Ciononostante la Commissione intende affrontare le lacune individuate nel funzionamento delle direttive sulle procedure di ricorso e cercare una maggiore convergenza dei sistemi di ricorso negli Stati membri. Pur rispettando allo stesso tempo l'autonomia procedurale degli Stati membri e le rispettive tradizioni giuridiche, la Commissione utilizzerà una combinazione coerente delle seguenti azioni supplementari.
(II)Promozione della trasparenza
La valutazione dimostra che le informazioni sui sistemi nazionali di ricorso non sono state raccolte in modo strutturato e sono state utilizzate solo di rado a fini di orientamento politico. Per contrastare tale fenomeno la Commissione intende proporre un aumento della trasparenza per quanto concerne i risultati dei sistemi nazionali di ricorso. Come prima cosa i dati devono essere raccolti in modo automatico senza imporre ulteriori oneri amministrativi. In tale contesto la Commissione, come annunciato nella strategia per il mercato unico e coerentemente con il nuovo accordo interistituzionale "Legiferare meglio", svilupperà assieme agli Stati membri un numero limitato di indicatori oggettivi (numero di reclami, numero di reclami con esito positivo, costi, durata delle procedure, ecc.). Questi indicatori verranno pubblicati nell'ambito del quadro di valutazione del mercato unico. Ciò consentirà alla comunità imprenditoriale di confrontare l'efficienza dei sistemi di ricorso nei vari Stati membri e aiuterà questi ultimi a individuare opportunità di miglioramento dei propri sistemi nazionali di ricorso.
(III)Promozione della cooperazione tra gli organi di ricorso di prima istanza
La valutazione dimostra che i sistemi nei quali la tutela giuridica nelle procedure di appalto pubblico viene fornita in primo grado dagli organi di ricorso amministrativo anziché dal giudice ordinario tendono ad essere più efficaci sia in termini di durata delle procedure che di standard di giudizio. Per tale ragione, come annunciato nella strategia per il mercato unico, la Commissione incoraggerà la collaborazione e la costituzione di reti tra gli organi di ricorso di prima istanza al fine di migliorare lo scambio di informazioni e di migliori pratiche relative ad aspetti specifici del funzionamento delle direttive sulle procedure di ricorso e, più in generale, monitorerà l'efficacia del funzionamento delle procedure nazionali di ricorso. Le buone pratiche pertinenti verranno divulgate in tutta la rete. Le buone pratiche possono essere per gli Stati membri una fonte di ispirazione e una leva per migliorare i propri sistemi nazionali di ricorso. In tale contesto verrà prestata particolare attenzione al rafforzamento degli organi di ricorso amministrativo di prima istanza.
(IV)Orientamenti
La Commissione divulgherà orientamenti su alcuni aspetti rilevanti delle direttive sulle procedure di ricorso allo scopo di aumentare la comprensione di alcune disposizioni e di garantirne l'efficacia. Gli aspetti che potrebbero essere presi in esame comprendono l'interazione tra le direttive sulle procedure di ricorso e il nuovo pacchetto legislativo sugli appalti pubblici e lo sviluppo di criteri da applicare per revocare la sospensione automatica della stipula del contratto in seguito alla presentazione di un'azione legale. Sulla base delle prove raccolte finora, la Commissione avvierà un dialogo con gli Stati membri e le parti interessate al fine di individuare altri settori specifici che richiedono chiarimenti.

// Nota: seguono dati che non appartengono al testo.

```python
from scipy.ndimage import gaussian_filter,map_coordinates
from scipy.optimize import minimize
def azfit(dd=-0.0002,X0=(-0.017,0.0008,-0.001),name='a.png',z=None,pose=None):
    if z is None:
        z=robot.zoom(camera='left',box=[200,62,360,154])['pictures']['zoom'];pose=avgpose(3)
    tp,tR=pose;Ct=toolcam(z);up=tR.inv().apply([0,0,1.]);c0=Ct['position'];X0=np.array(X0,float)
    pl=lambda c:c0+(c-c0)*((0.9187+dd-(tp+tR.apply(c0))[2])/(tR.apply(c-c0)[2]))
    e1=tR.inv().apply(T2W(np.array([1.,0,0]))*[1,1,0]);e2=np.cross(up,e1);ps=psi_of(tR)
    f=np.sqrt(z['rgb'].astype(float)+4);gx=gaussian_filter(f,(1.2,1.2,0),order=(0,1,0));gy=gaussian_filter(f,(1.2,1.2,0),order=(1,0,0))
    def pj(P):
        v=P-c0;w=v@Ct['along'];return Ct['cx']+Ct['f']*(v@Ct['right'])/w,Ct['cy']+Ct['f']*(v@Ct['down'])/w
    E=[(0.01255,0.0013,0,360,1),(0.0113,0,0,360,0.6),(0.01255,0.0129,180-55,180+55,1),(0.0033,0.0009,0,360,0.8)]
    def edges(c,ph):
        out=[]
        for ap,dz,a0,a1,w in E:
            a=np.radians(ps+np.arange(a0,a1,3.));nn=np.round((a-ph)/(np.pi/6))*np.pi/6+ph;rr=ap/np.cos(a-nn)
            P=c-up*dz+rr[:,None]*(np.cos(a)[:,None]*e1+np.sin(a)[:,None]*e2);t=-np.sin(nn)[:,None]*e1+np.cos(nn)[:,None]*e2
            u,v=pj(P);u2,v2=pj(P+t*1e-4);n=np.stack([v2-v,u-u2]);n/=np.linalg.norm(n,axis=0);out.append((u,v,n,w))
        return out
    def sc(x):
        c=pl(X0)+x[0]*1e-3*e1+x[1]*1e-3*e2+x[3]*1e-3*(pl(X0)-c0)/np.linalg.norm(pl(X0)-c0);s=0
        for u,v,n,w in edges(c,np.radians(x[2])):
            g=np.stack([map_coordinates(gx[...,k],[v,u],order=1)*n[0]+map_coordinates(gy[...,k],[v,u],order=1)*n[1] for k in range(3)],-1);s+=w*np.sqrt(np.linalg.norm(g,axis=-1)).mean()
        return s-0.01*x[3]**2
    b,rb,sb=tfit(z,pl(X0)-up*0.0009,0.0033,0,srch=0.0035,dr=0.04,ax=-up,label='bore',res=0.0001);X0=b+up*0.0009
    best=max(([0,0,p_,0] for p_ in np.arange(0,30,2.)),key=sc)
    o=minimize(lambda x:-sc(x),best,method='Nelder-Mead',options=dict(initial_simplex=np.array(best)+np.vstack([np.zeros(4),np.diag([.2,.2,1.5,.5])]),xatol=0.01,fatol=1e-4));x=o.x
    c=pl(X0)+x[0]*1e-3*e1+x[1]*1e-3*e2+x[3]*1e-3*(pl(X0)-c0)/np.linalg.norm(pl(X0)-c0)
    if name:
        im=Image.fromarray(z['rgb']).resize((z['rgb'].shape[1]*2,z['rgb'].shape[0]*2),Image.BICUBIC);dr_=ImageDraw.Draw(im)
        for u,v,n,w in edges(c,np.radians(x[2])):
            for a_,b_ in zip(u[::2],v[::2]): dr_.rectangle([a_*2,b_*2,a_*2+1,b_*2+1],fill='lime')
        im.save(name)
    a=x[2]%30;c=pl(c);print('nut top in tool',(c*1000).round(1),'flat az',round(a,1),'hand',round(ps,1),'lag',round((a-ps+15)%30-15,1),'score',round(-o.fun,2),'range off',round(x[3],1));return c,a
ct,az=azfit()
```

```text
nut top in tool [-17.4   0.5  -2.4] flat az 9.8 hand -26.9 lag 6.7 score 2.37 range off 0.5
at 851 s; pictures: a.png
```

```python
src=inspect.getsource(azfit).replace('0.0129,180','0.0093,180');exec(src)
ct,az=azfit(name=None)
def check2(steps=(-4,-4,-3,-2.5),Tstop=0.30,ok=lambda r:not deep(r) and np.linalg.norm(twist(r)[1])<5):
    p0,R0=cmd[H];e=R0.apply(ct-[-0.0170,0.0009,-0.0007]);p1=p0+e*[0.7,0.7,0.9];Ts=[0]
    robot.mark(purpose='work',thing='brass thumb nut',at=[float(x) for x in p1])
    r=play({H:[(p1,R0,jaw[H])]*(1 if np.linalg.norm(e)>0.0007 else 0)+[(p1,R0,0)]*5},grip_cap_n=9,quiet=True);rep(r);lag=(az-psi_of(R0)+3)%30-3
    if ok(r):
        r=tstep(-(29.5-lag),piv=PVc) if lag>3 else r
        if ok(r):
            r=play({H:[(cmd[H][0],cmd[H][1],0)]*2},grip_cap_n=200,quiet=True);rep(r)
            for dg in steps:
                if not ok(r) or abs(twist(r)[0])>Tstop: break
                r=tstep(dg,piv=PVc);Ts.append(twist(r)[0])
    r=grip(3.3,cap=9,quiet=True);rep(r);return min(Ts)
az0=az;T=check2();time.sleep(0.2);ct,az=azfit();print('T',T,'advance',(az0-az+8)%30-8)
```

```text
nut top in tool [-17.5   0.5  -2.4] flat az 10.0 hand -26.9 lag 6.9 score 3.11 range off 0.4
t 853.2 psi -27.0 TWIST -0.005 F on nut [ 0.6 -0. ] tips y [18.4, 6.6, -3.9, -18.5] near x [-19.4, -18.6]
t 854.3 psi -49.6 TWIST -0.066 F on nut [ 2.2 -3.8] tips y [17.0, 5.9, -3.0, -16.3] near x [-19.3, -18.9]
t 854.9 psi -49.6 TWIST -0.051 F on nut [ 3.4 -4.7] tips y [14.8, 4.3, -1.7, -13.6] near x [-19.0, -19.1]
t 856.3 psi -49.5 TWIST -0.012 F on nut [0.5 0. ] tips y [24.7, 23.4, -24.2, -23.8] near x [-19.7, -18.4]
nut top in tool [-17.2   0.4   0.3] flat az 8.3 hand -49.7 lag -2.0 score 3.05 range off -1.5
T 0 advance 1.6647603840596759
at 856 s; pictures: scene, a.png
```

(V)Monitoraggio e attività di esecuzione coerenti
Nel caso vengano individuate violazioni delle direttive sulle procedure di ricorso, la Commissione adotterà le misure appropriate per allineare le pertinenti prassi nazionali alle norme dell'UE. In tale contesto la Commissione si concentrerà sulle violazioni più significative e sistematiche che compromettono l'efficace funzionamento dei sistemi di ricorso negli Stati membri.